Dedicarse al arte en un país como el Perú ya es, desde cualquier perspectiva, sinónimo de ansiedad y frustración. Claro, es lo que opina una persona que no necesariamente tiene el gen artístico o como se le llame exactamente a la vocación que precisa, desde lo más hondo de sus fibras, el artista.
Bríos que se liberan y mueven en sincronía liberalizadora ante el estrés y desde los nudos musculares -en el alma- que genera la subsistencia, la supervivencia, de un peruano cualquiera.
Pueden pasar los años, las décadas, y la miseria es algo que se enconde y de la cual uno se avergüenza. Más el pobre.
Ese miedo, esa repulsión se hace vida ante la misma reacción de los espectadores que repelen el hecho de asumirse, a sí mismos, pobres, vulnerables económicos, precarios.
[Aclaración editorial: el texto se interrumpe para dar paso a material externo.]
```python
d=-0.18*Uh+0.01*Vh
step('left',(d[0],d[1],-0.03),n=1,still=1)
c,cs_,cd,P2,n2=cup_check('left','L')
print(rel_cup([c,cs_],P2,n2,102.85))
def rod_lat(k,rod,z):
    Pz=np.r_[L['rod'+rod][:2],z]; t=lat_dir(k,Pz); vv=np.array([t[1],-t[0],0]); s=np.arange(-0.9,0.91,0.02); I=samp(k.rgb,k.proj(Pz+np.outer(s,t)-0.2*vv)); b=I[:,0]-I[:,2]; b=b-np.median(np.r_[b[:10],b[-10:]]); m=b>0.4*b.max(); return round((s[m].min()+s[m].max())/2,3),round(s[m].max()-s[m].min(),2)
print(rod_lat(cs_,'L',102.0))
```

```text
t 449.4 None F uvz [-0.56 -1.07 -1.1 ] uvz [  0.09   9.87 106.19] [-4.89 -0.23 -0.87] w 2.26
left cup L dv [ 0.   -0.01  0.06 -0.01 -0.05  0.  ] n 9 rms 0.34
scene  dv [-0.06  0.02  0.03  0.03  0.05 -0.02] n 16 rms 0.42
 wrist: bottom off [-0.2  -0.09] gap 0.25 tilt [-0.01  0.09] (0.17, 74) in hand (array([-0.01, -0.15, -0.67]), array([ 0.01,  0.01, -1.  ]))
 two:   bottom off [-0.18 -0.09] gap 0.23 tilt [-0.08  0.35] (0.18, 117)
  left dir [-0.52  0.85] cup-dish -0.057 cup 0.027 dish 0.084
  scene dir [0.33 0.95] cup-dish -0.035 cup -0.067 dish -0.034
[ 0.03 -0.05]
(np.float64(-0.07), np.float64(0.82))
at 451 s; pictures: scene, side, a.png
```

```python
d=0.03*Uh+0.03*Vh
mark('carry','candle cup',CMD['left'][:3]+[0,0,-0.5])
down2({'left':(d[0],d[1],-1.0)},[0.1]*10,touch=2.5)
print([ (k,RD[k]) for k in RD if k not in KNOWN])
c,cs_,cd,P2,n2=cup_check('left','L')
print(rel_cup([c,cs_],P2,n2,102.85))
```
En otras palabras, una clase media regular en un país como el nuestro.
La historia del papá de Job Mansilla, Chimi, es el relato de una tragedia que busca sanar. Es una tragedia sanadora.
Aborda la historia de su padre, un popular cómico ambulante, a partir de los ojos de un hijo que aún busca el reconocimiento y el amor de quien es, por sus propias palabras, su modelo a seguir.
La historia de superación precaria, absolutamente vulnerable, se hace tangible en el desarrollo del drama con genialidad, disfrazada de comedia.
Las conexiones psicoanalíticas son ricas y, por ende, focos de observación acompañante del cual resulta altamente difícil zafarse si se cuenta con un mínimo de humanidad. La empatía hace que, por momentos, la risa supere a la pena que genera, por ejemplo, comprender lo que significa el truncamiento de la vida plena adulta -de una persona sin recursos mínimos de subsistencia- ante la aparición inadvertida y, por cierto, devastadora, de una enfermedad como el cáncer.
Y, en esa batalla por la vida, está la vigilancia de un hijo que ve consigo la desesperación por una búsqueda de apoyo, de cualquier tipo, ante el destino que ve más pronto que tarde.
El Hazmerreir es el encuentro, post mortem, del vínculo afectivo de un hijo, aunque adulto, aún niño, que anhela un “te amo” o tan solo una risa de su padre.
Solo se entiende en la preciosa línea final de la obra, en la que, por culmen, encuentra en la liberación del llanto. Una sinapsis que da sentido a la vida, que solo es posible a través de la imaginada constatación de la silueta que remite al padre que, en la oscuridad, y sin diálogo, lo valida con su presencia.
Solo ahí, y con los ojos brillantes, la sanación a través de la memoria, es efectiva.